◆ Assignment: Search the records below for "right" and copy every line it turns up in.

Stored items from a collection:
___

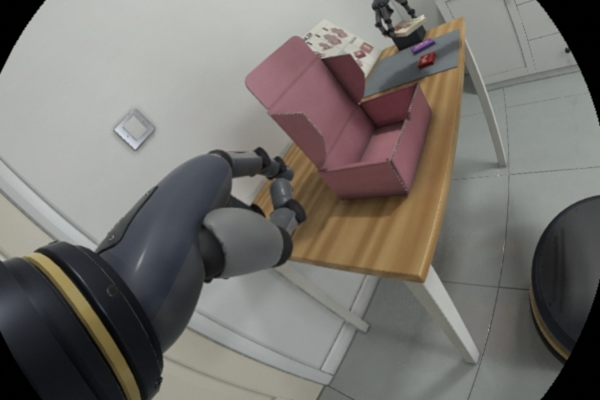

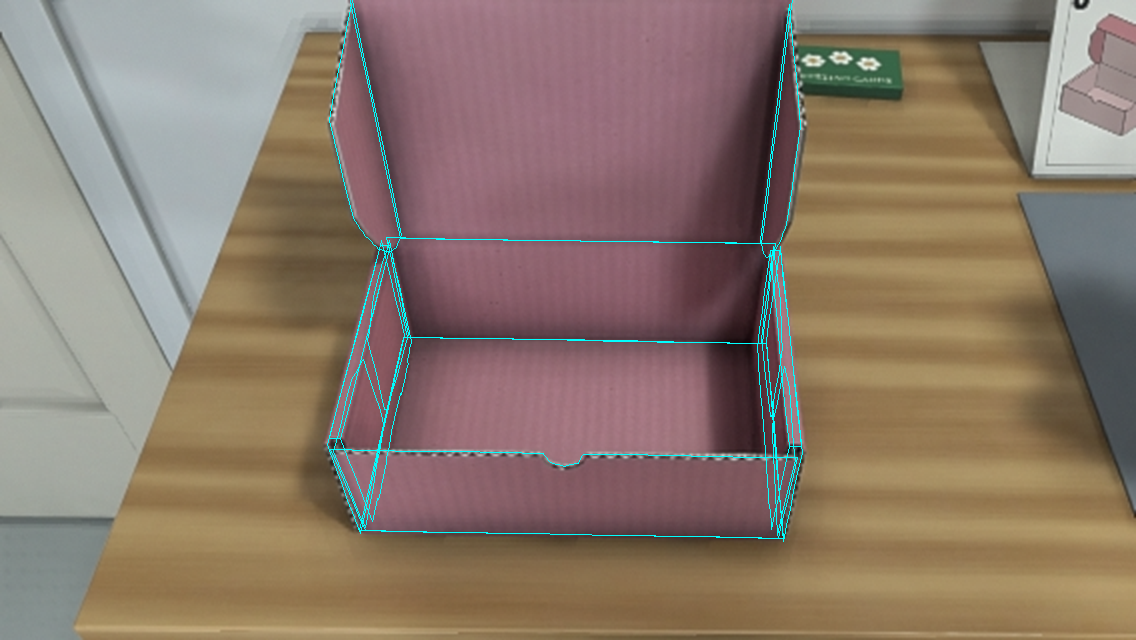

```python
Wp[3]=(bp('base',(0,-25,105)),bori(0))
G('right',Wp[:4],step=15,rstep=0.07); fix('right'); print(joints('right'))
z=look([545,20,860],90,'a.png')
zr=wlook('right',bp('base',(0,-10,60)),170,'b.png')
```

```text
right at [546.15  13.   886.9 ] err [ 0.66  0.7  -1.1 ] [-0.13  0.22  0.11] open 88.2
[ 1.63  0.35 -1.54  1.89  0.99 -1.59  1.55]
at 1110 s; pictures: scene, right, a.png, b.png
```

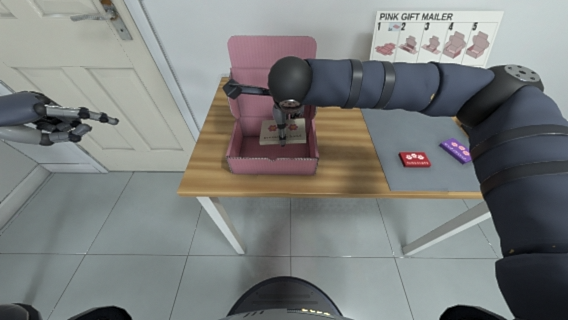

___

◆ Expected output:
G('right',Wp[:4],step=15,rstep=0.07); fix('right'); print(joints('right'))
zr=wlook('right',bp('base',(0,-10,60)),170,'b.png')
right at [546.15  13.   886.9 ] err [ 0.66  0.7  -1.1 ] [-0.13  0.22  0.11] open 88.2
at 1110 s; pictures: scene, right, a.png, b.png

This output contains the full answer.